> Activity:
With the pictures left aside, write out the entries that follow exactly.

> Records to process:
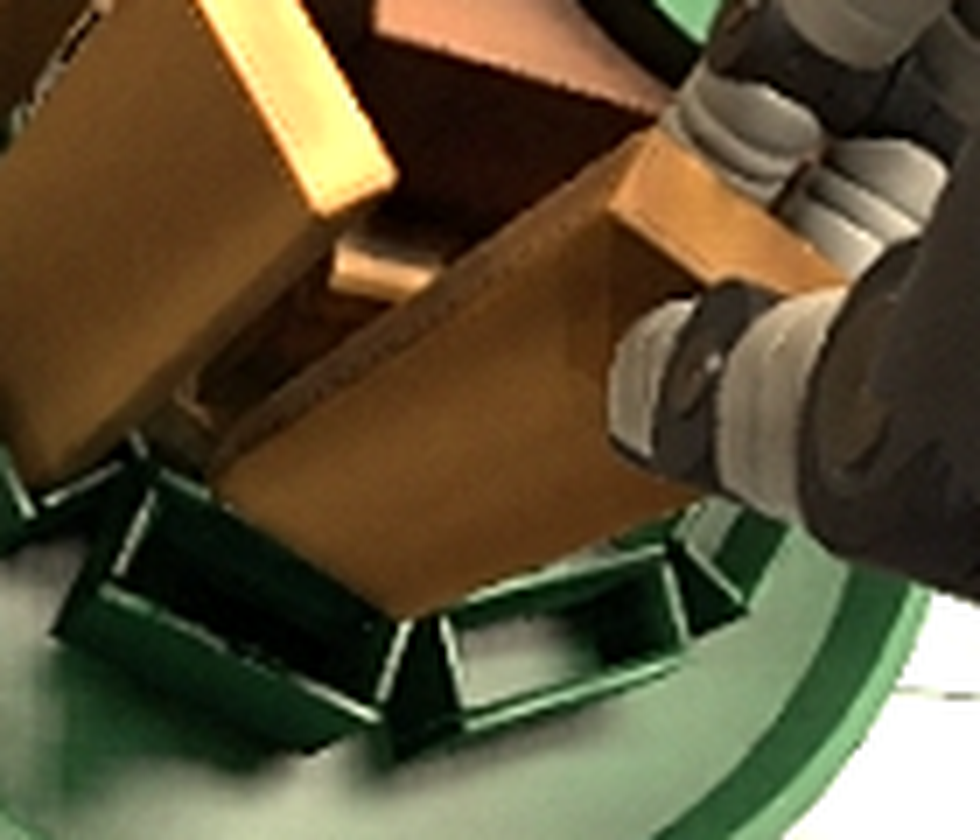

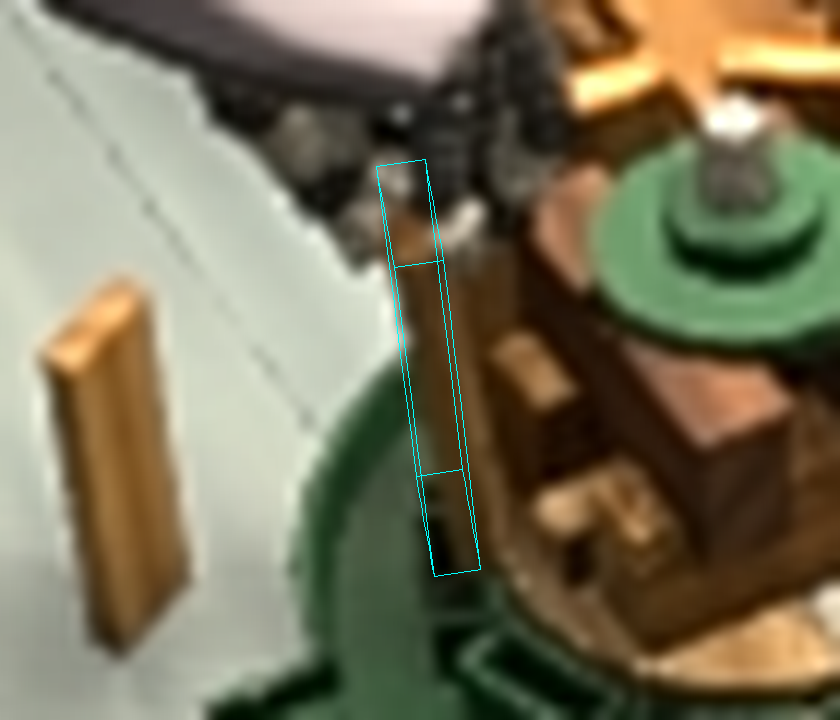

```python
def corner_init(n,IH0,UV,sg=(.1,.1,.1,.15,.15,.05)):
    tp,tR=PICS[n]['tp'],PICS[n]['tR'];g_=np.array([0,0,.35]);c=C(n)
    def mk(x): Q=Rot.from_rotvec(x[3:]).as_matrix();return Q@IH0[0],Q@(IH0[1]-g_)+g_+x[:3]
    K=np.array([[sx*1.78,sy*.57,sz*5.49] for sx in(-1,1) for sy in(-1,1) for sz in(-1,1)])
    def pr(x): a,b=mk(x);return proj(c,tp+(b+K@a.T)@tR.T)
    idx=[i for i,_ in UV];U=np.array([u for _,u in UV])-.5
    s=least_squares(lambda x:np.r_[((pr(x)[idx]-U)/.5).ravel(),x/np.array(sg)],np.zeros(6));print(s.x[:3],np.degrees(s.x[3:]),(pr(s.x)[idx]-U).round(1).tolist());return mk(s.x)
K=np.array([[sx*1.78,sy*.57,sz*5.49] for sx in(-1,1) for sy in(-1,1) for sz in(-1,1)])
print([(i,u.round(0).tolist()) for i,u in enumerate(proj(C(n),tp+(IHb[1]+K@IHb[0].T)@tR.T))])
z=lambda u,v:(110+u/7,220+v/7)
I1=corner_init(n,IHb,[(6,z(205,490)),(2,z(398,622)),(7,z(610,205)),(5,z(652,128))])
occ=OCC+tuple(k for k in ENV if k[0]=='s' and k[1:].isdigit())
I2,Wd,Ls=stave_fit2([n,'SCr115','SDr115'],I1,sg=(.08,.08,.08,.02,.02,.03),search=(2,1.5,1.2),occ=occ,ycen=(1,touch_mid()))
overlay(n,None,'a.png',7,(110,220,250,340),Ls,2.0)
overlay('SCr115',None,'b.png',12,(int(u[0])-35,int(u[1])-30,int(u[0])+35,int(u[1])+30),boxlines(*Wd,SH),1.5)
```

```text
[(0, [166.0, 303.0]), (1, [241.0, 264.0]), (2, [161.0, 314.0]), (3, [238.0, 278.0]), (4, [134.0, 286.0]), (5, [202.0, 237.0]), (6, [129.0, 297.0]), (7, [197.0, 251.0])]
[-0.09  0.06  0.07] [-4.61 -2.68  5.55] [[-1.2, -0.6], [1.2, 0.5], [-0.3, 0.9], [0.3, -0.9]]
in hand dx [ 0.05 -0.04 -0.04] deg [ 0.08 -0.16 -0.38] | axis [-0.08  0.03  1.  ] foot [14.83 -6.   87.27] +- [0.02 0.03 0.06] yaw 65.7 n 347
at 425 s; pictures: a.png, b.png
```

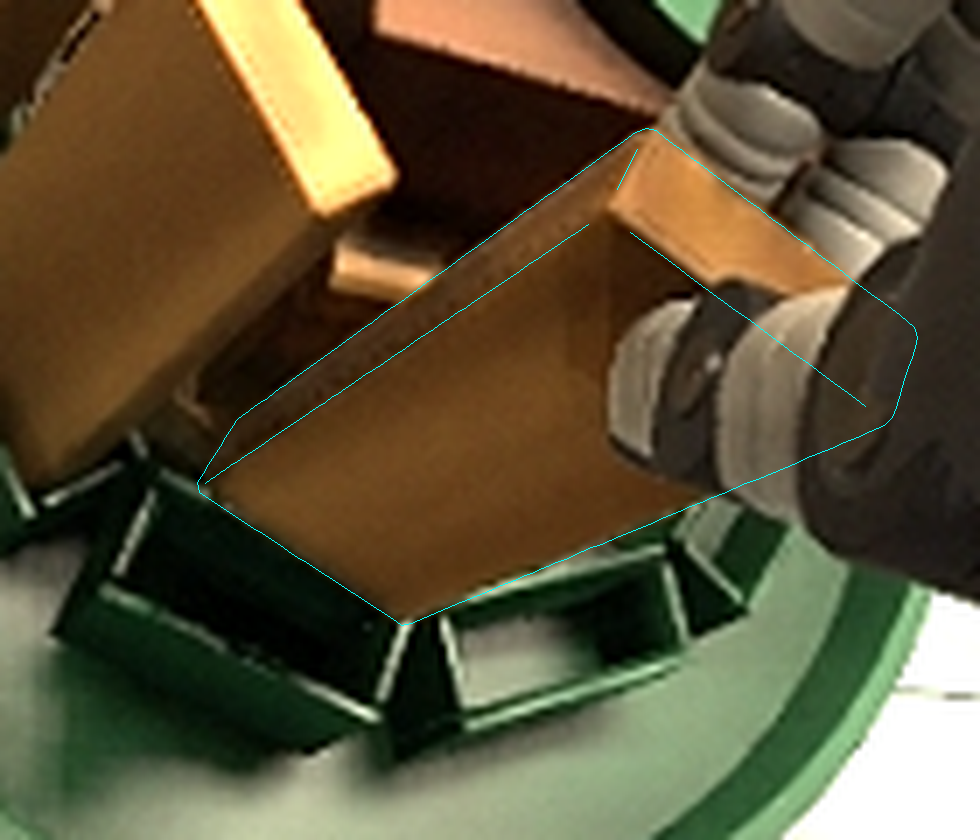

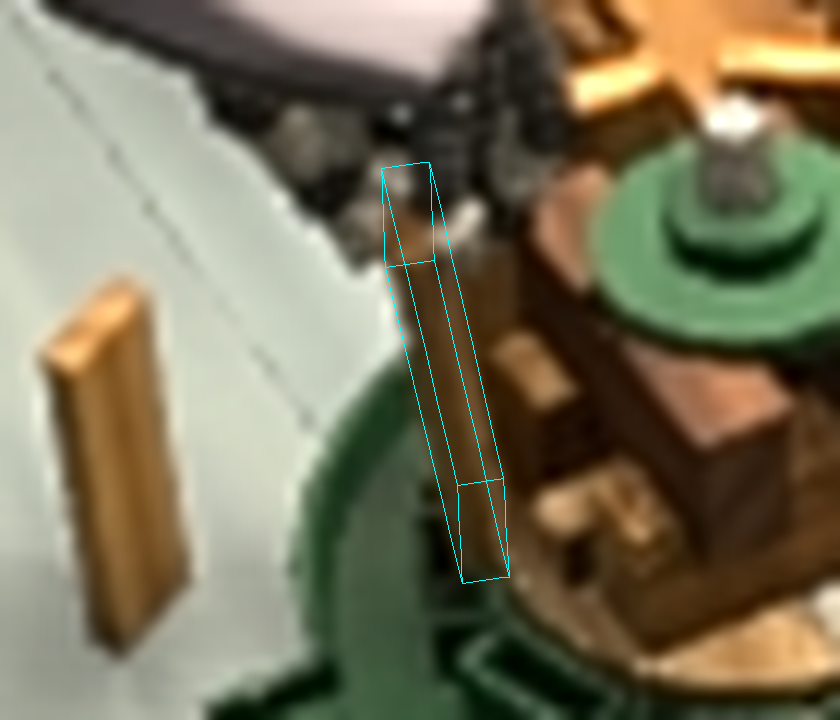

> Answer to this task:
```python
def corner_init(n,IH0,UV,sg=(.1,.1,.1,.15,.15,.05)):
    tp,tR=PICS[n]['tp'],PICS[n]['tR'];g_=np.array([0,0,.35]);c=C(n)
    def mk(x): Q=Rot.from_rotvec(x[3:]).as_matrix();return Q@IH0[0],Q@(IH0[1]-g_)+g_+x[:3]
    K=np.array([[sx*1.78,sy*.57,sz*5.49] for sx in(-1,1) for sy in(-1,1) for sz in(-1,1)])
    def pr(x): a,b=mk(x);return proj(c,tp+(b+K@a.T)@tR.T)
    idx=[i for i,_ in UV];U=np.array([u for _,u in UV])-.5
    s=least_squares(lambda x:np.r_[((pr(x)[idx]-U)/.5).ravel(),x/np.array(sg)],np.zeros(6));print(s.x[:3],np.degrees(s.x[3:]),(pr(s.x)[idx]-U).round(1).tolist());return mk(s.x)
K=np.array([[sx*1.78,sy*.57,sz*5.49] for sx in(-1,1) for sy in(-1,1) for sz in(-1,1)])
print([(i,u.round(0).tolist()) for i,u in enumerate(proj(C(n),tp+(IHb[1]+K@IHb[0].T)@tR.T))])
z=lambda u,v:(110+u/7,220+v/7)
I1=corner_init(n,IHb,[(6,z(205,490)),(2,z(398,622)),(7,z(610,205)),(5,z(652,128))])
occ=OCC+tuple(k for k in ENV if k[0]=='s' and k[1:].isdigit())
I2,Wd,Ls=stave_fit2([n,'SCr115','SDr115'],I1,sg=(.08,.08,.08,.02,.02,.03),search=(2,1.5,1.2),occ=occ,ycen=(1,touch_mid()))
overlay(n,None,'a.png',7,(110,220,250,340),Ls,2.0)
overlay('SCr115',None,'b.png',12,(int(u[0])-35,int(u[1])-30,int(u[0])+35,int(u[1])+30),boxlines(*Wd,SH),1.5)
```

```text
[(0, [166.0, 303.0]), (1, [241.0, 264.0]), (2, [161.0, 314.0]), (3, [238.0, 278.0]), (4, [134.0, 286.0]), (5, [202.0, 237.0]), (6, [129.0, 297.0]), (7, [197.0, 251.0])]
[-0.09  0.06  0.07] [-4.61 -2.68  5.55] [[-1.2, -0.6], [1.2, 0.5], [-0.3, 0.9], [0.3, -0.9]]
in hand dx [ 0.05 -0.04 -0.04] deg [ 0.08 -0.16 -0.38] | axis [-0.08  0.03  1.  ] foot [14.83 -6.   87.27] +- [0.02 0.03 0.06] yaw 65.7 n 347
at 425 s; pictures: a.png, b.png
```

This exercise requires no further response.